This Guide has being completely re-written, to shorten unnecessary Jibber Jabber and make it easier to use! It is designed to get you to a conservative stable 24/7 overclock, this is not a throw caution to the wind guide, but it can be used as a stepping stone to get you to your goals, whatever they may be.

Warning: Overclocking is something you do at your own risk, neither I, 4ryan6, or Toms hardware Guide, or the owner Best of Media, take any responsibility for your actions overclocking your own hardware, however you use and apply this information is totally your responsibility. This guide is officially the property of Toms Hardware and Best of Media, no unauthorized copying, or reproduction is allowed.

Preparation Section:******************************************************************************

Its absolutely imperative you have good aftermarket cooling, you'll only get so far with stock cooling, you need a good solid performing cooling solution, and good airflow through your case to get the best 24/7/365 overclock you can get. With this overclock you will be raising voltage which increases heat, that heat has to be dissipated through a good cooling solution.
See Cooling Note Below:


You will be manually setting and saving BIOS settings, therefore you need to familiarize yourself with the procedure for Clearing the CMOS, which is needed when your settings get too aggressive and the motherboard refuses to boot, requiring you to clear the CMOS and start over. All motherboards have different BIOS and CMOS setting terminology so to be specific as to what your motherboard labels a particular function is up to you to discover through your motherboard manual, or Google various BIOS settings you may have, to get a full understanding of what adjusting them does. Some of the motherboard BIOS features allow storing a profile of settings previously used, which is great to have, I suggest you take advantage of that feature.

A Black Edition CPU is a CPU that has an unlocked multiplier, meaning you can either raise or lower the multiplier, this guide is covering overclocking the CPU by raising the multiplier. The critical aspect of raising an AMD CPU multiplier is to keep everything else within specifications in the beginning of the overclocking process! Why? Because anything set outside specifications that is border lining on instability, increases its instability as the multiplier increases. Once you reach a stable overclock you can tweak from there and if the tweaks prove unsuccessful go back to your stable results.
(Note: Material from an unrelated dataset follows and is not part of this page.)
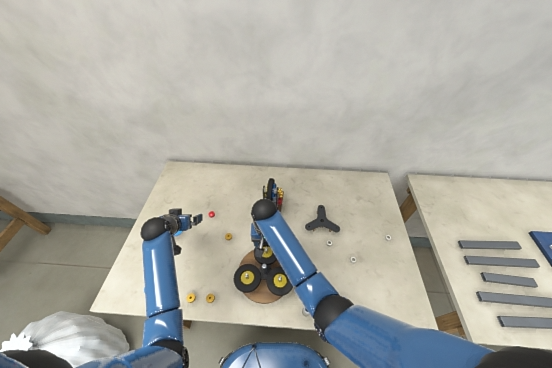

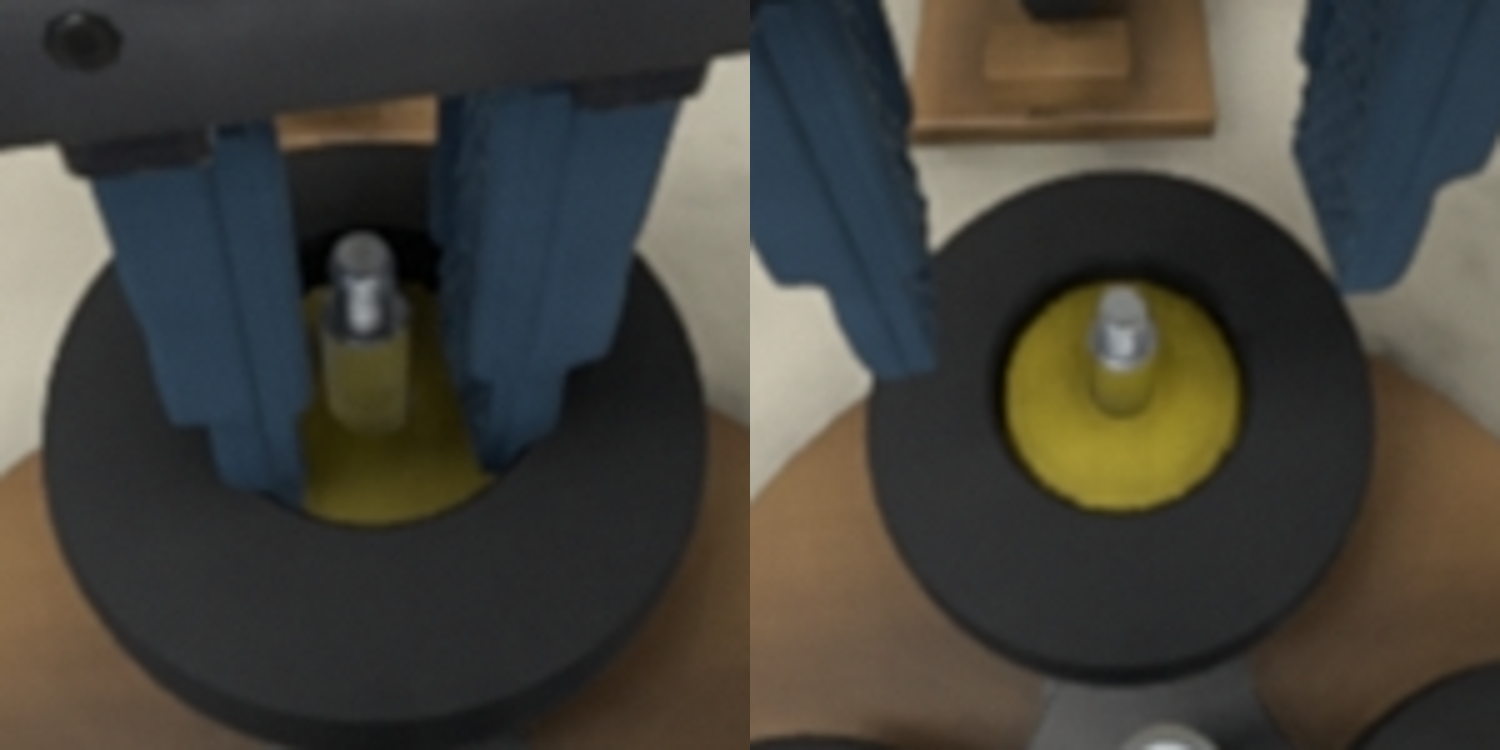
First, You need to manually set your memory speed, and CAS timings, and the required memory slot voltage, to your memory manufacturers exact requirements, and regarding the 1T, 2T, setting, for AMD in my experience the 2T setting is more stable, (I suggest 2T to attain your overclock then after you're sure its stable you can set it to 1T and see if your memory will stay stable at that setting). If you leave these settings on Auto the motherboard may fluctuate these settings at the wrong time causing a crash.See Memory Note Below:

Even though your memory modules are factory rated and tested for certain speeds, they were never tested at some of the multiplier levels available with the black Edition CPUs by increasing the multiplier, you will be pushing them into an untested range that will require adjusting them to get the stability you need. However you first need to discover how far they'll go with their spec'd settings as not all memory modules perform the same, some can actually run their specs and beyond.

All your specification speeds in the beginning of the overclocking process like Hyper Transport, or North Bridge, etc. need to all be set to their default [If you know the default setting] or left on auto settings, all voltages on Auto except for the Memory which you've already manually set and your CPU's Vcore voltage, that you will be manipulating later.

Now CPU wise your part is knowing your CPUs voltage operating range, you have to know that information so when the time comes to set it manually, you don't set a voltage way past its capabilities that will fry your CPU. You will also need to know your CPUs thermal limit, because exceeding that limit will cause a shutdown, indicating either your cooling is insufficient or you've reached your CPUs overclock limits.


You can acquire this information from the AMD website.

If your CPU overheats it will shutdown to protect itself, but if you apply too much voltage you can kill it instantly!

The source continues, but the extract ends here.